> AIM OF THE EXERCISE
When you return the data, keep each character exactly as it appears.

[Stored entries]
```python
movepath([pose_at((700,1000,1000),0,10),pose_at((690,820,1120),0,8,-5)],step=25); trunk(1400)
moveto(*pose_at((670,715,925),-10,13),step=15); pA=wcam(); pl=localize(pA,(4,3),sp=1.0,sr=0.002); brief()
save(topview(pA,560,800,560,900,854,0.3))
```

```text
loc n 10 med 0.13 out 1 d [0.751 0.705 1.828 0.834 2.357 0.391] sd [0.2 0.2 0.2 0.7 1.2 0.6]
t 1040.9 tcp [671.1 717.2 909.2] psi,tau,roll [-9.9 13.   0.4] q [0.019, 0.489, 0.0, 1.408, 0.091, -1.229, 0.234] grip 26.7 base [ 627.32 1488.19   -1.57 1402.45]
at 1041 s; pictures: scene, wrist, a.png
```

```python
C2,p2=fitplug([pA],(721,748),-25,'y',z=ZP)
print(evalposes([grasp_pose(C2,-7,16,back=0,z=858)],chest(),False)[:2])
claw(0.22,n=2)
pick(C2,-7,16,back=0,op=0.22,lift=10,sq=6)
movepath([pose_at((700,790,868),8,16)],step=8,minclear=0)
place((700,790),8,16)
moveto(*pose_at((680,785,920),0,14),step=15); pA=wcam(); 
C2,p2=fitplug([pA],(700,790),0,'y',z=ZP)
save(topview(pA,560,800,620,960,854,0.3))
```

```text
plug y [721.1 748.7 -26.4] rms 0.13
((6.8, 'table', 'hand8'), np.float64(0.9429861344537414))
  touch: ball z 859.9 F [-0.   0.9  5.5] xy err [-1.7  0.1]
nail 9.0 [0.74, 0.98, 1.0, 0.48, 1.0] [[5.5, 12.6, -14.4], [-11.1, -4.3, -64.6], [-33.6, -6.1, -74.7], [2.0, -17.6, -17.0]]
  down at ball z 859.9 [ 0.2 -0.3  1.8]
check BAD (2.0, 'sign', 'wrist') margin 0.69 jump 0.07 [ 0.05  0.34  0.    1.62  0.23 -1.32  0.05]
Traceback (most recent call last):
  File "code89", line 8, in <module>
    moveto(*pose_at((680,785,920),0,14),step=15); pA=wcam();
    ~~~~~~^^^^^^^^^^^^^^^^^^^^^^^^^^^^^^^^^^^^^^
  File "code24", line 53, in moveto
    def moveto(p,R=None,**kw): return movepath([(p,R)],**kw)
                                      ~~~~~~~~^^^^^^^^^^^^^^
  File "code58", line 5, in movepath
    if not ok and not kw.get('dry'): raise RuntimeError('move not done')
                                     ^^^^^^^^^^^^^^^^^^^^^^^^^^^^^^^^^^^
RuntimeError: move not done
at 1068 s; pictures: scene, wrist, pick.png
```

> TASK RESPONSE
```python
movepath([pose_at((700,1000,1000),0,10),pose_at((690,820,1120),0,8,-5)],step=25); trunk(1400)
moveto(*pose_at((670,715,925),-10,13),step=15); pA=wcam(); pl=localize(pA,(4,3),sp=1.0,sr=0.002); brief()
save(topview(pA,560,800,560,900,854,0.3))
```

```text
loc n 10 med 0.13 out 1 d [0.751 0.705 1.828 0.834 2.357 0.391] sd [0.2 0.2 0.2 0.7 1.2 0.6]
t 1040.9 tcp [671.1 717.2 909.2] psi,tau,roll [-9.9 13.   0.4] q [0.019, 0.489, 0.0, 1.408, 0.091, -1.229, 0.234] grip 26.7 base [ 627.32 1488.19   -1.57 1402.45]
at 1041 s; pictures: scene, wrist, a.png
```

```python
C2,p2=fitplug([pA],(721,748),-25,'y',z=ZP)
print(evalposes([grasp_pose(C2,-7,16,back=0,z=858)],chest(),False)[:2])
claw(0.22,n=2)
pick(C2,-7,16,back=0,op=0.22,lift=10,sq=6)
movepath([pose_at((700,790,868),8,16)],step=8,minclear=0)
place((700,790),8,16)
moveto(*pose_at((680,785,920),0,14),step=15); pA=wcam(); 
C2,p2=fitplug([pA],(700,790),0,'y',z=ZP)
save(topview(pA,560,800,620,960,854,0.3))
```

```text
plug y [721.1 748.7 -26.4] rms 0.13
((6.8, 'table', 'hand8'), np.float64(0.9429861344537414))
  touch: ball z 859.9 F [-0.   0.9  5.5] xy err [-1.7  0.1]
nail 9.0 [0.74, 0.98, 1.0, 0.48, 1.0] [[5.5, 12.6, -14.4], [-11.1, -4.3, -64.6], [-33.6, -6.1, -74.7], [2.0, -17.6, -17.0]]
  down at ball z 859.9 [ 0.2 -0.3  1.8]
check BAD (2.0, 'sign', 'wrist') margin 0.69 jump 0.07 [ 0.05  0.34  0.    1.62  0.23 -1.32  0.05]
Traceback (most recent call last):
  File "code89", line 8, in <module>
    moveto(*pose_at((680,785,920),0,14),step=15); pA=wcam();
    ~~~~~~^^^^^^^^^^^^^^^^^^^^^^^^^^^^^^^^^^^^^^
  File "code24", line 53, in moveto
    def moveto(p,R=None,**kw): return movepath([(p,R)],**kw)
                                      ~~~~~~~~^^^^^^^^^^^^^^
  File "code58", line 5, in movepath
    if not ok and not kw.get('dry'): raise RuntimeError('move not done')
                                     ^^^^^^^^^^^^^^^^^^^^^^^^^^^^^^^^^^^
RuntimeError: move not done
at 1068 s; pictures: scene, wrist, pick.png
```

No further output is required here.